Г. М. медленно повернулся, устремив взгляд на лютню в очаге. В таком положении он оставался еще несколько секунд, пока снова не повернул голову.
— Грязь! — заговорил он. — Вы даже не смогли бы сказать, откуда она взялась. А ведь ее слишком много. С другой стороны, кто мог бы поклясться, что ее не занесли сюда случайно? Ничто не вызывает подозрений. Ха! — Г. М. внезапно расслабился.
— Вы догадались, верно? — снова спросила Вирджинии.
— Я? — Г. М. пробудился от размышлений. — Догадался о чем? Нет!
— Сэр Генри, пора объяснить нам эту загадку. Но дело не только в том. Если папа не слишком поглощен мисс Чизмен, чтобы думать о чем-то еще, он намерен провести ночь в Дубовой комнате. Возможно, вам кажется это забавным, но я не хочу, чтобы его тоже нокаутировали!
Взгляд Г. М. снова стал сосредоточенным, словно взвешивая что-то.
— Скажу вам одну вещь, куколка. Ни вы, ни ваш папа не имеете ни малейшего понятия о том, что на самом деле произошло в ночь со среды на четверг или прошлой ночью.
— Тогда как вы предлагаете это выяснить?
— Очень просто. Позвольте вашему старику быть подопытной морской свинкой, как ему хочется, и провести здесь несколько часов. Даю вам слово, что ему не грозит никакая опасность. А мы все принесем торжественную клятву не приближаться к Дубовой комнате. Посмотрим, что произойдет на сей раз около полуночи.
Глава 17
В эту субботнюю ночь, без четверти двенадцать, над спящим Суссексом звенели, гудели или перешептывались многочисленные церковные часы, создавая призрачную какофонию.
Конгрессмен Харви становился все более настороженным с каждой четвертью часа, главным образом благодаря собственному воображению.

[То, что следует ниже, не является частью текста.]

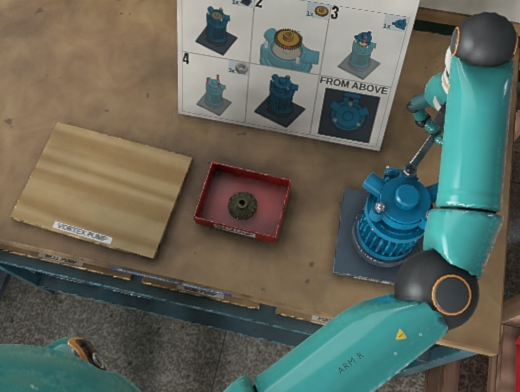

С низкого потолка Дубовой комнаты на шнуре свисала единственная лампа в пергаментном абажуре. Мягкий свет внушает душевное спокойствие. Но существуют светильники, хотя и не яркие, но способные лишь сгущать тени, навевая неприятные мысли о том, что может таиться в темноте.
— Спокойно! — пробормотал вслух мистер Харви. Он засмеялся, но смех прозвучал слишком громко, заставив его бросить взгляд через плечо.
Порядок в Дубовой комнате был давно восстановлен.
Рапира с рукояткой-чашкой снова висела за дверью, надежно прикрепленная к стене сверху и снизу. Лютня, как обычно, лежала на крышке клавесина, покрытая патиной веков, как и темные дубовые стены, окружавшие мистера Харви.
Стулья и стол вновь стояли на своих местах. Чаша Кавалера вновь покоилась в запертом сейфе, ключ от которого прожигал дыру в правом кармане брюк мистера Харви, дабы его не могли выхватить у него из рук.
Сидя на одном из высоких стульев, в спинку и сиденье которого была вплетена солома, отец Вирджинии склонился над длинным узким столом. На столе, рядом с серебряной пепельницей, где прислоненная к краю сигарета посылала кверху абсолютно прямой сероватый дымок, поскольку оба окна были заперты, лежали листы писчей бумаги и конверт.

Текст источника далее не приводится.